– А за счет чего восемь?
– Объясню. Это за счет того, что для меня здесь, скажем, соль – ля вверх – секунда и соль – ля вниз – септима – это были совершенно разные интервалы, то есть, секунда не равна септиме. Поэтому и получалось восемь вариантов. Каким образом это реализовалось? А таким, что в первой части я пользуюсь только поступенными, плавными интервалами, которые образуют основной вариант серии, а потом ее рак, инверсию и инверсию рака, а во второй части – все это переходит в свою противоположность, то есть, все, что было плавным, стало прыгать, и серия приобрела совершенно другой интервальный облик. Это как бы гармонический антимир первой части и одновременно здесь же возникает и псевдо пуантилизм такой, то есть и какой-то даже фактурный антимир. Хотя конечно, все эти ярлычки, они как всегда очень для меня условны. Но без них и обойтись нельзя в то же время. Кроме того, я еще и камуфлировал здесь многое. Например, я сказал, что появляется, скажем, второй ряд со второго звука, но это так закамуфлировано, чтобы не очень было видно. Тем более, что я начал сочинение сразу не с первого варианта, а с какого-то, не помню, энного варианта, и только потом вернулся к первому. Но сейчас я это сказать вам точно не могу, надо посмотреть тетрадки, расчеты, потому что я всегда не считаю, не умножаю, не делю, так сказать, а именно играю с числами. И говоря откровенно, здесь для меня важен только художественный результат, а не какие-то числовые пути к нему. Это уже не должно никого беспокоить и тем более, если сочинение вам нравится. А если не нравится, то тогда какой вообще смысл в этих расчетах, даже если они сами по себе кажутся интересными и красивыми может быть. Главное, по-моему, все-таки, художественная сторона, музыкальная. Но впрочем, если это не так, со мной можно и не соглашаться, конечно.

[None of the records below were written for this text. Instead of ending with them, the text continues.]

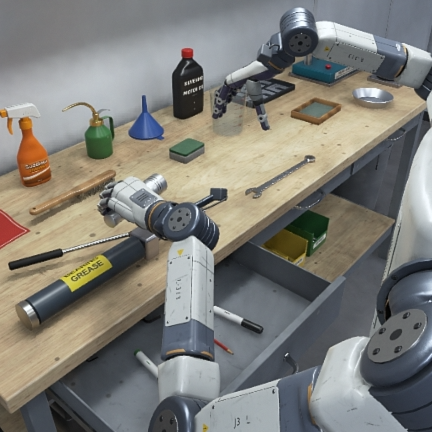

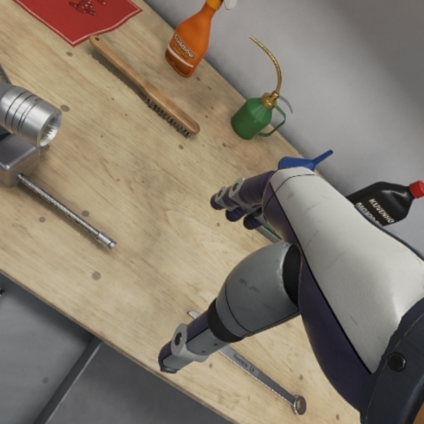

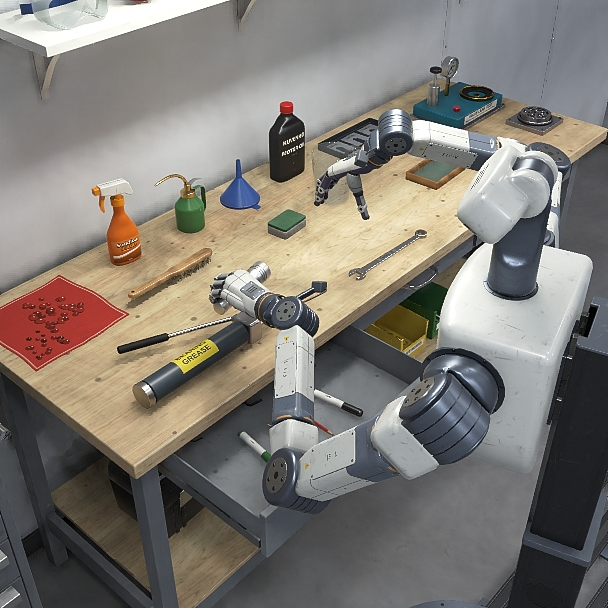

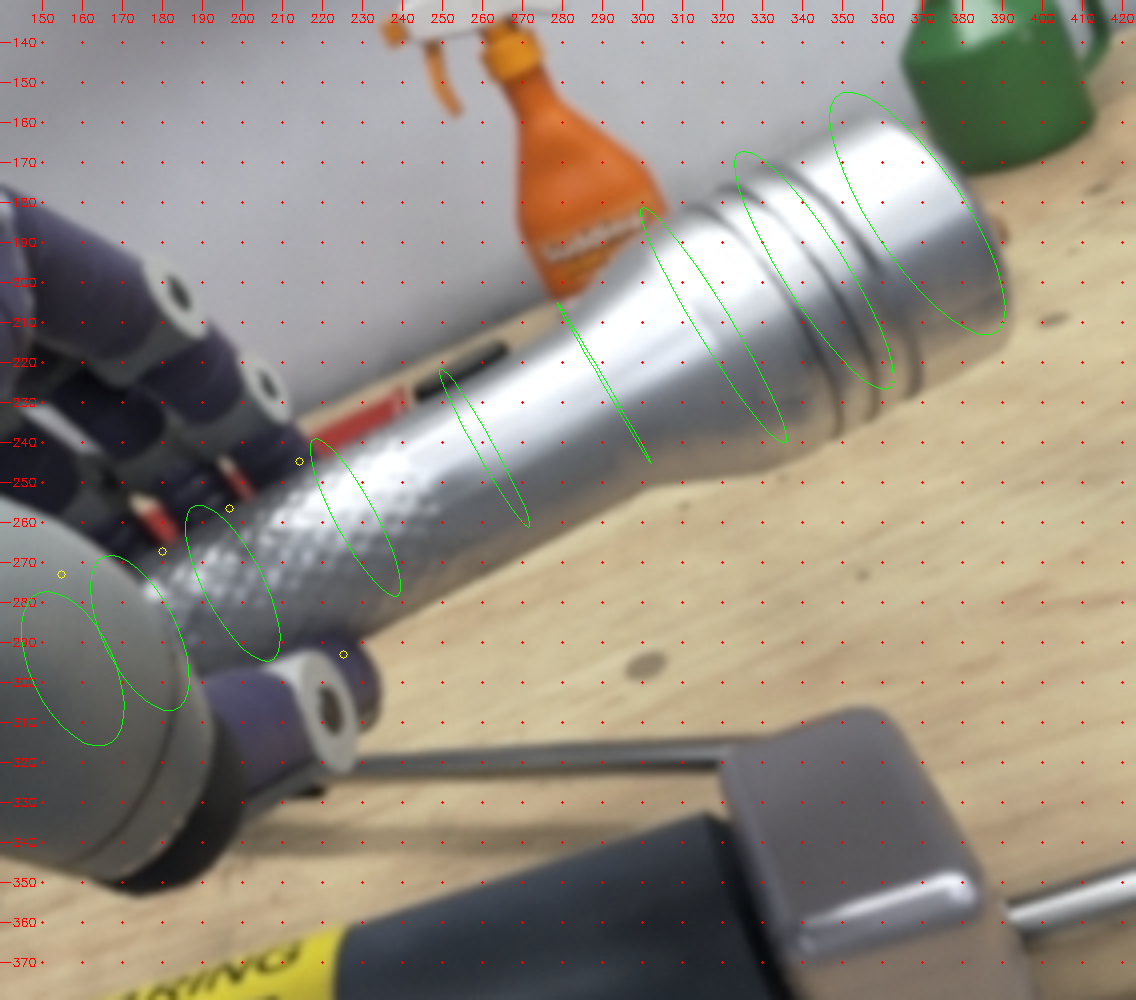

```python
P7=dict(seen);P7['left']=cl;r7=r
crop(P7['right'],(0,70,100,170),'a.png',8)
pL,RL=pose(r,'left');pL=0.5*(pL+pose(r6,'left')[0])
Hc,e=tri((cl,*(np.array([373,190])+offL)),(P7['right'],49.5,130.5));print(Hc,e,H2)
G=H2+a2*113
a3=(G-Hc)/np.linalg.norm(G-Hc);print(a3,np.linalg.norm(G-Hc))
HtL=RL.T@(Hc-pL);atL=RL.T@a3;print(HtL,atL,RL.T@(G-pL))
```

– А вы представляли себе звучание того, что рассчитывали? Можете вы, например, услышать свою музыку, если взглянете не на ноты, а на эти расчеты в тетрадках?
– Представлял. Вполне представлял. И был образ, и было даже больше: много было других идей, которые вдохновляли меня на это произведение, то есть была даже образность не музыкального порядка, как бы. Но она была! Во-первых, это «птичья музыка», как и «Торопецких песнях», как тот же «Соловей» в «Ноктюрнах»44в средней их части, допустим. Во-вторых, тогда же был и какой-то фильм про древнюю мексиканскую культуру, который назывался «Воспоминание о будущем». Это был фильм, который меня даже, если хотите, потряс тогда в какой-то степени: была показана совершенно инопланетная культура, правда, наподобие египетской, и причем вся связанная с какой-то с числовой мистикой.
– Это вы о культуре майя?
– Да, как раз о ней. Там были, конечно, и какие-то может быть даже вульгарные идеи у автора фильма: что это чуть ли не культура пришельцев и так далее. Но, во всяком случае, там действительно поразительные вещи были показаны: места, например, снятые с большой высоты и напоминающие то ли космодромы, то ли это просто были какие-то знаки, символы, которые прослеживаются только с большой высоты, но что они должны обозначать – неизвестно. И кроме того там, если помните, остались храмы в виде пирамид и какая-то странная письменная культура.
– Сочинение очень лиричное и светлое.
– Да, совершенно верно.
И, несмотря на всю двенадцатитоновость, оно воспринимается как почти диатоническое.
– Так я на самом деле везде стремлюсь писать просто музыку, а не строить какую-то структуру рациональную. Для меня музыка не есть что-то множественное в звуковом отношении. Нет! Мне кажется, что на самом деле музыка заключена в очень малом… Вот, интонация – «разговор кларнета и пикколо» (начало пьесы) и это, собственно, уже тема, но если в начале звучат то только одни духовые, то только одни струнные, то при их сложении в конце концов получается даже своего рода заключительная партия – то есть складывается какая-то невероятно уплотненная соната, невероятно уплотненная.